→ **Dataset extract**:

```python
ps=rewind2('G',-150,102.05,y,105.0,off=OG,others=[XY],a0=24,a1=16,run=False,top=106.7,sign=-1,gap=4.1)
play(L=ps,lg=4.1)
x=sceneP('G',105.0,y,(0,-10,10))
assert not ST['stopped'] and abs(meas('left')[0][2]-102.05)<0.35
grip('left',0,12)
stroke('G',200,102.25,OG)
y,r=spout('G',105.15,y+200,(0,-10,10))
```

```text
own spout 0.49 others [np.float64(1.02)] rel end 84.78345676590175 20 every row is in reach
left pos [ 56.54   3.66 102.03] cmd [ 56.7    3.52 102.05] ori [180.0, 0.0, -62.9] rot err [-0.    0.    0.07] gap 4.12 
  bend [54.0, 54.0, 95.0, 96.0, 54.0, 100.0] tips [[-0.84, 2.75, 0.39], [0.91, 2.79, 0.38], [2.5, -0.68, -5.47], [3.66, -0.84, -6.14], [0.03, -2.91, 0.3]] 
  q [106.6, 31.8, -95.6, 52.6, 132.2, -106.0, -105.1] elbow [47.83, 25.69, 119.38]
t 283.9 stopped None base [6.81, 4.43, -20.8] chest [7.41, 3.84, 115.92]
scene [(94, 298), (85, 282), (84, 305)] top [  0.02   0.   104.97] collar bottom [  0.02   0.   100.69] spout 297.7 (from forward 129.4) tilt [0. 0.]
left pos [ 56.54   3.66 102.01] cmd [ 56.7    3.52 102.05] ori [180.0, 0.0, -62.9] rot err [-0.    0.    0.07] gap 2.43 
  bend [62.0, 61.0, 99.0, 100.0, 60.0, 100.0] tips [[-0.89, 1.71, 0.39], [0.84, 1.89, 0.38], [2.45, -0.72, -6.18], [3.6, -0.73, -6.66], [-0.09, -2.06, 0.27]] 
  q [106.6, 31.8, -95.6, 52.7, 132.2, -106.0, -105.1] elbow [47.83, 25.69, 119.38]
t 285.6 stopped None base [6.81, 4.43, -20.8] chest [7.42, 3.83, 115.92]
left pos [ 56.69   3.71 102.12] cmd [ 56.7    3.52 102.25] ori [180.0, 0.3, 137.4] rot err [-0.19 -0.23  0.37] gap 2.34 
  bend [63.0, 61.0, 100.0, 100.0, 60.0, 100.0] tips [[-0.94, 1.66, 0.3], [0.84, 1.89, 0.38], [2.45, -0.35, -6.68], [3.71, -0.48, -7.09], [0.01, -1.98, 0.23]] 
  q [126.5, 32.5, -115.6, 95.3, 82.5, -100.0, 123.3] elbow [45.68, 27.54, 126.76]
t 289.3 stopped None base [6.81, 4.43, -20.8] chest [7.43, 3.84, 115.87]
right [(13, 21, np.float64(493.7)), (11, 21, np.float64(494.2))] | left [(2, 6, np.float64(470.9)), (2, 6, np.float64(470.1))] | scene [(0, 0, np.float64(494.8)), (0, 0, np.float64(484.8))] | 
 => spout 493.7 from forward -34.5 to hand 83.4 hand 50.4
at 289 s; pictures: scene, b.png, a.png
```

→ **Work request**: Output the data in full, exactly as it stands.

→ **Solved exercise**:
```python
ps=rewind2('G',-150,102.05,y,105.0,off=OG,others=[XY],a0=24,a1=16,run=False,top=106.7,sign=-1,gap=4.1)
play(L=ps,lg=4.1)
x=sceneP('G',105.0,y,(0,-10,10))
assert not ST['stopped'] and abs(meas('left')[0][2]-102.05)<0.35
grip('left',0,12)
stroke('G',200,102.25,OG)
y,r=spout('G',105.15,y+200,(0,-10,10))
```

```text
own spout 0.49 others [np.float64(1.02)] rel end 84.78345676590175 20 every row is in reach
left pos [ 56.54   3.66 102.03] cmd [ 56.7    3.52 102.05] ori [180.0, 0.0, -62.9] rot err [-0.    0.    0.07] gap 4.12 
  bend [54.0, 54.0, 95.0, 96.0, 54.0, 100.0] tips [[-0.84, 2.75, 0.39], [0.91, 2.79, 0.38], [2.5, -0.68, -5.47], [3.66, -0.84, -6.14], [0.03, -2.91, 0.3]] 
  q [106.6, 31.8, -95.6, 52.6, 132.2, -106.0, -105.1] elbow [47.83, 25.69, 119.38]
t 283.9 stopped None base [6.81, 4.43, -20.8] chest [7.41, 3.84, 115.92]
scene [(94, 298), (85, 282), (84, 305)] top [  0.02   0.   104.97] collar bottom [  0.02   0.   100.69] spout 297.7 (from forward 129.4) tilt [0. 0.]
left pos [ 56.54   3.66 102.01] cmd [ 56.7    3.52 102.05] ori [180.0, 0.0, -62.9] rot err [-0.    0.    0.07] gap 2.43 
  bend [62.0, 61.0, 99.0, 100.0, 60.0, 100.0] tips [[-0.89, 1.71, 0.39], [0.84, 1.89, 0.38], [2.45, -0.72, -6.18], [3.6, -0.73, -6.66], [-0.09, -2.06, 0.27]] 
  q [106.6, 31.8, -95.6, 52.7, 132.2, -106.0, -105.1] elbow [47.83, 25.69, 119.38]
t 285.6 stopped None base [6.81, 4.43, -20.8] chest [7.42, 3.83, 115.92]
left pos [ 56.69   3.71 102.12] cmd [ 56.7    3.52 102.25] ori [180.0, 0.3, 137.4] rot err [-0.19 -0.23  0.37] gap 2.34 
  bend [63.0, 61.0, 100.0, 100.0, 60.0, 100.0] tips [[-0.94, 1.66, 0.3], [0.84, 1.89, 0.38], [2.45, -0.35, -6.68], [3.71, -0.48, -7.09], [0.01, -1.98, 0.23]] 
  q [126.5, 32.5, -115.6, 95.3, 82.5, -100.0, 123.3] elbow [45.68, 27.54, 126.76]
t 289.3 stopped None base [6.81, 4.43, -20.8] chest [7.43, 3.84, 115.87]
right [(13, 21, np.float64(493.7)), (11, 21, np.float64(494.2))] | left [(2, 6, np.float64(470.9)), (2, 6, np.float64(470.1))] | scene [(0, 0, np.float64(494.8)), (0, 0, np.float64(484.8))] | 
 => spout 493.7 from forward -34.5 to hand 83.4 hand 50.4
at 289 s; pictures: scene, b.png, a.png
```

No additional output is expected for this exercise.